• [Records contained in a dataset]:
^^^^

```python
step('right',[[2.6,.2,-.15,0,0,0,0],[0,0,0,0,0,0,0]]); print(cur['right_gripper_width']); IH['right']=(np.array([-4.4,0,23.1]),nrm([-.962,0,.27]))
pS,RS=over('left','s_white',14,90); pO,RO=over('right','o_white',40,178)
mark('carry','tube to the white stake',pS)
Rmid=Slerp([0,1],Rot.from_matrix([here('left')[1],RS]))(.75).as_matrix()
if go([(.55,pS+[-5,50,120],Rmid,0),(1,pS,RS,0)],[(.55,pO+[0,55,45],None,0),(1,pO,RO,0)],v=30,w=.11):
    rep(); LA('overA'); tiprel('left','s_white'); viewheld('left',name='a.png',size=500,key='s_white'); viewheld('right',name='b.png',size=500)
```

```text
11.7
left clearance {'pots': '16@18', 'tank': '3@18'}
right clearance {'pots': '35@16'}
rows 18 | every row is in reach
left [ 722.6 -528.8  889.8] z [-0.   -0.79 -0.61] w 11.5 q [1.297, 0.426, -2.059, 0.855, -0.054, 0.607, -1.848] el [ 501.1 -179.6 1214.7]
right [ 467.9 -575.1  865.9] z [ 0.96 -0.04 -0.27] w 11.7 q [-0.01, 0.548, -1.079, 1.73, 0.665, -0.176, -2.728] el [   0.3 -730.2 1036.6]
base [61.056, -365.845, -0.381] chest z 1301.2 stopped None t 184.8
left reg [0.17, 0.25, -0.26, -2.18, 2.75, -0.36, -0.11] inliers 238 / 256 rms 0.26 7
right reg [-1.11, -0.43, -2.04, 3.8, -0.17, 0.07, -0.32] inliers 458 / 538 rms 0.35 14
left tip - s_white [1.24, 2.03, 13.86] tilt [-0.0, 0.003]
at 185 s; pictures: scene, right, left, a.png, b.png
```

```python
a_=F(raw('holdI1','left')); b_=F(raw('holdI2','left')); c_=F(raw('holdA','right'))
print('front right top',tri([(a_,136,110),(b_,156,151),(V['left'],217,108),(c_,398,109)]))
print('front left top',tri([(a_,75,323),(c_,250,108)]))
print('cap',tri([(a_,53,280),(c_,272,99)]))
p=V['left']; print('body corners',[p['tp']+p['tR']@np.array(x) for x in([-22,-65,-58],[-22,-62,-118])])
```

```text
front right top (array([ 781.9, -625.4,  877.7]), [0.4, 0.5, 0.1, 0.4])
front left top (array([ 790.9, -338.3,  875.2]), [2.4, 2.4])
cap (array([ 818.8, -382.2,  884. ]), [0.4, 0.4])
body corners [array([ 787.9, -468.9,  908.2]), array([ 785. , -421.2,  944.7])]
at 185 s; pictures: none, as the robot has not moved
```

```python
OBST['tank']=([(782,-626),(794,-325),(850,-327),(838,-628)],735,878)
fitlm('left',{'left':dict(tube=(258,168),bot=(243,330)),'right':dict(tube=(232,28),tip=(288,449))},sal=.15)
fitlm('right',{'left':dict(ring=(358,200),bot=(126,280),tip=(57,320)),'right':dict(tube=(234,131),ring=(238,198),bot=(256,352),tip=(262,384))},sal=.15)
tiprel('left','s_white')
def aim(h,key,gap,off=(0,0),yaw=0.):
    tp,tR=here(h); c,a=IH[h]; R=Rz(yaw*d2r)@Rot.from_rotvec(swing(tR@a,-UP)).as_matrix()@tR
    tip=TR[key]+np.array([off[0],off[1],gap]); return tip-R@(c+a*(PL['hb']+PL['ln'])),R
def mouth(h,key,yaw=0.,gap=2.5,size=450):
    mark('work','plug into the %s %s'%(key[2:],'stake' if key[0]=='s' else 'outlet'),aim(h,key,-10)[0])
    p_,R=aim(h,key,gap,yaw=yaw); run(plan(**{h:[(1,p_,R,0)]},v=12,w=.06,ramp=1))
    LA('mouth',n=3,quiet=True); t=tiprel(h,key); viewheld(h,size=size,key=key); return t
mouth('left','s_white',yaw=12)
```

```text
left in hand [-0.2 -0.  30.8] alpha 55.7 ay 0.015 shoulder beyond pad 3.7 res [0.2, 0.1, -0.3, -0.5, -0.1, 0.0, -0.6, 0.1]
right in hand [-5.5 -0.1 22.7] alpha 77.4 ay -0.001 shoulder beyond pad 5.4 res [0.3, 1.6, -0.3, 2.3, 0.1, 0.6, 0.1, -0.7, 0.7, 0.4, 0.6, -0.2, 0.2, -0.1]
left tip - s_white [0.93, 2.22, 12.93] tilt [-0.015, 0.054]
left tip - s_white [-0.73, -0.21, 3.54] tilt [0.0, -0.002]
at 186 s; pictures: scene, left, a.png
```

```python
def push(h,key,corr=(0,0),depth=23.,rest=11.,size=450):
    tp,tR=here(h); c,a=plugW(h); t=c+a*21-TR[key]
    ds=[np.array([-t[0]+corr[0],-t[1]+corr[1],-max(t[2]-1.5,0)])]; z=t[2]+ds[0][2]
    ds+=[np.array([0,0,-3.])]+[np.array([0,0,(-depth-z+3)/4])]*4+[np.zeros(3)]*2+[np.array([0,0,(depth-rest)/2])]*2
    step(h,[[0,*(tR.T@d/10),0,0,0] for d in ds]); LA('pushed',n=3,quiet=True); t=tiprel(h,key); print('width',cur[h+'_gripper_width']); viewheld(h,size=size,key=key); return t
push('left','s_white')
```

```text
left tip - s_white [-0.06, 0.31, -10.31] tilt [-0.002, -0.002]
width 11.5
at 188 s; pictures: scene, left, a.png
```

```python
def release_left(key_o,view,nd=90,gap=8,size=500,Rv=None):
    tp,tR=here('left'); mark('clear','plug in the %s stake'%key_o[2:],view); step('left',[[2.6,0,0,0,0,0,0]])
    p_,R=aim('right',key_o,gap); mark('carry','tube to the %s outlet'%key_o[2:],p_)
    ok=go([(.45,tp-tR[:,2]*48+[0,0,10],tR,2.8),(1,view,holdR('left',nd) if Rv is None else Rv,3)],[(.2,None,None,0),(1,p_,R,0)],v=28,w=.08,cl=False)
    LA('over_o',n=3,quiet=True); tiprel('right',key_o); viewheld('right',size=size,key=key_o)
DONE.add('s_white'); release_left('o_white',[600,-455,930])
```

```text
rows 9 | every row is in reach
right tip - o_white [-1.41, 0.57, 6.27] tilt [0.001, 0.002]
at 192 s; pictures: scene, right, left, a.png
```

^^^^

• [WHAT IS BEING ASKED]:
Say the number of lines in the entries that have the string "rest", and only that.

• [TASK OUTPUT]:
2